The school mobilized to welcome the new arrivals. The principal and staff met families at shelters and walked the children to school. Bilingual parents helped get students registered. The school hired Spanish-speaking paraprofessionals to assist teachers who only speak English. And with the help of a local church, the school arranged a Thanksgiving dinner for all families in temporary housing.
Then Bender and Makofsky decided to launch the chess program for the new students.
“I wanted these kids to feel safe, feel seen and feel like they could shine. I really thought this might be our ticket,” Bender said.
Makofsky, who oversees chess programs at schools across the city, recruited bilingual coaches, some of whom had been champions in their own home countries, to work with the migrant students. Then, two of his proteges, Kyle and Kaleb Lancman – a pair of Spanish-speaking twins at Stuyvesant High School who have played chess since elementary school – suggested an afterschool program so the kids didn’t have to spend their afternoons in cramped hotel rooms. Makofsky set up a space at St. Luke’s Theatre on West 46th Street, and the 16-year-old Lancman twins mentored students four afternoons a week, pushing their homework later into the evening so they could spend more time with the kids.
“Sometimes I’d stay up late, but it didn’t matter,” Kyle Lancman said. “The chess club is a once in a lifetime thing. We get to help the kids and teach them the knowledge that I’ve acquired over many years. And homework is – well, that matters a lot – but you can always do it later.”
Through the Gift of Chess, students received chessboards as well as software they could use to practice on their own. Makofsky said parents started sending in photos of kids playing chess by the light of a cellphone in their bunk beds at the shelters and hotels where they stayed.

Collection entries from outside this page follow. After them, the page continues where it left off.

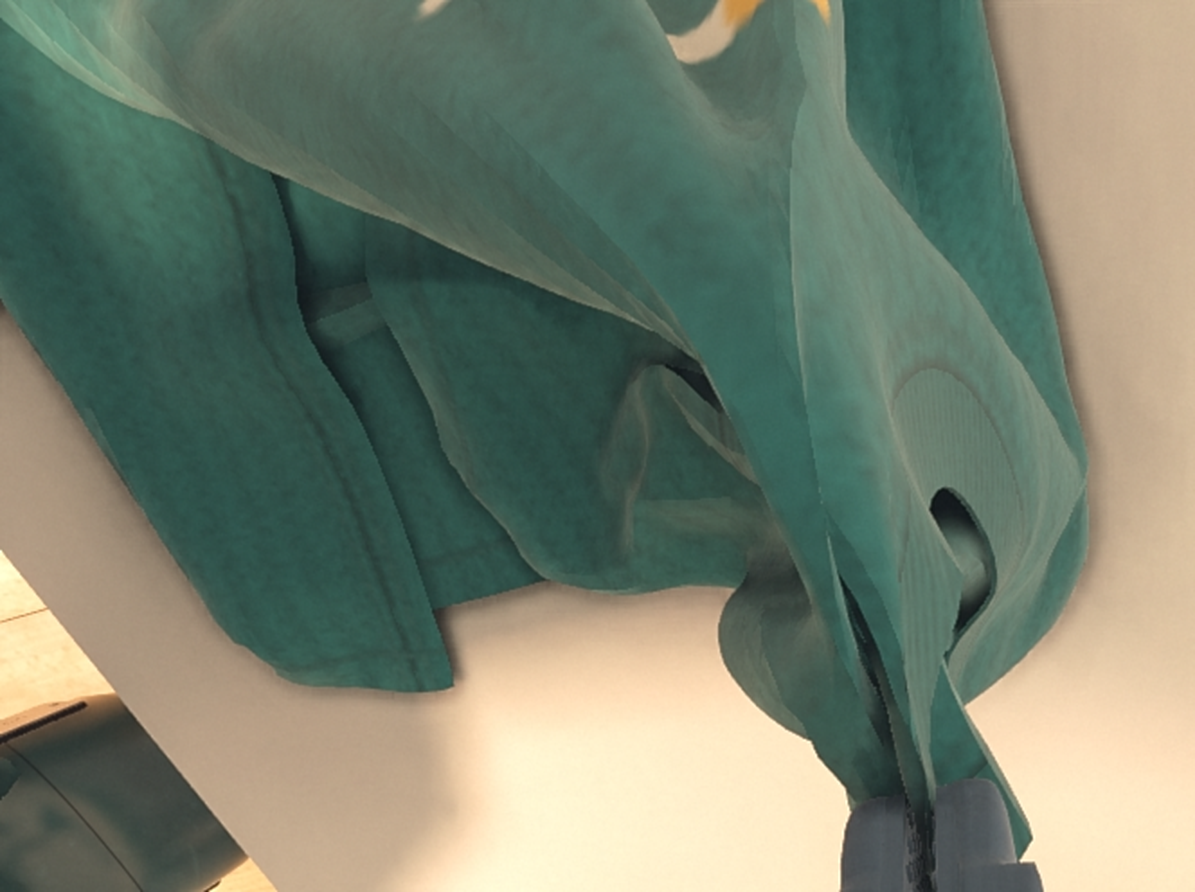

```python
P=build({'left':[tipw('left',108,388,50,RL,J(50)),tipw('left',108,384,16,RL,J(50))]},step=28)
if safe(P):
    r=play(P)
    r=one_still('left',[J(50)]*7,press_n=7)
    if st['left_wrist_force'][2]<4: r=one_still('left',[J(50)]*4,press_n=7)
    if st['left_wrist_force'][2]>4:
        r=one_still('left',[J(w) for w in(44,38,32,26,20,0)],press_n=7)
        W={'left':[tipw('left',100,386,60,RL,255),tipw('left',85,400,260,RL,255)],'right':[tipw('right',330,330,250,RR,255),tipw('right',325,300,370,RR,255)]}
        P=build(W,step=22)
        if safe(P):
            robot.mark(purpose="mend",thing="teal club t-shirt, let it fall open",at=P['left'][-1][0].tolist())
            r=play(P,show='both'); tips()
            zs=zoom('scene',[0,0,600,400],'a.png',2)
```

Gomez was a strong student back in Colombia. She earned good grades, took swimming lessons and played in a music group. Then last summer, her parents – who ran a nonprofit for displaced people – started receiving death threats from militants. Her mother told her they were going on vacation, although it quickly became clear the trip was anything but. Her mother said they got lost in the Mexican desert. Thorns cut their skin as they made their way to the border.
At the U.S. border, Gomez and her parents were temporarily separated from her two older siblings. Officials in Texas confiscated the few belongings they had and told them to board a bus to New York City. When they arrived, they were sent to a hotel in Times Square. Gomez told her mother she felt like “un ratoncito asustado,” a scared mouse. She was terrified about starting at a new school where she didn’t know anyone and couldn’t speak the language.
“They’re going to judge me, they’re going to point at me,” she worried.
But it didn’t take long for her to start settling in. Other bilingual kids helped translate for her teacher, who speaks English. She started making friends. Then, every Friday, during her chess class, she was surrounded by other Spanish-speaking students, including many who also had recently crossed the border.
Her mother, Alexandra Gomez, said she has been overwhelmed by the welcome her daughter received from the school and the chess program.
“The school – all the staff, the security, the teachers, everyone, this whole group – has this humility, a commitment, a love for the students,” she said. “For us, the immigrants, that was the biggest fear we had when we arrived at school: ‘What do they think of us?’ And they’ve received us with open arms, and with a smile.”
Although much of the discourse around migrants has focused on challenges, Bender said he also sees an inspiring story.
“I’m so in awe and impressed with each and every one of them, how far they’ve come, their strength, power, and confidence,” he said. “I think what has been missed is the amazing gift we’ve been given from these kids and their courage.”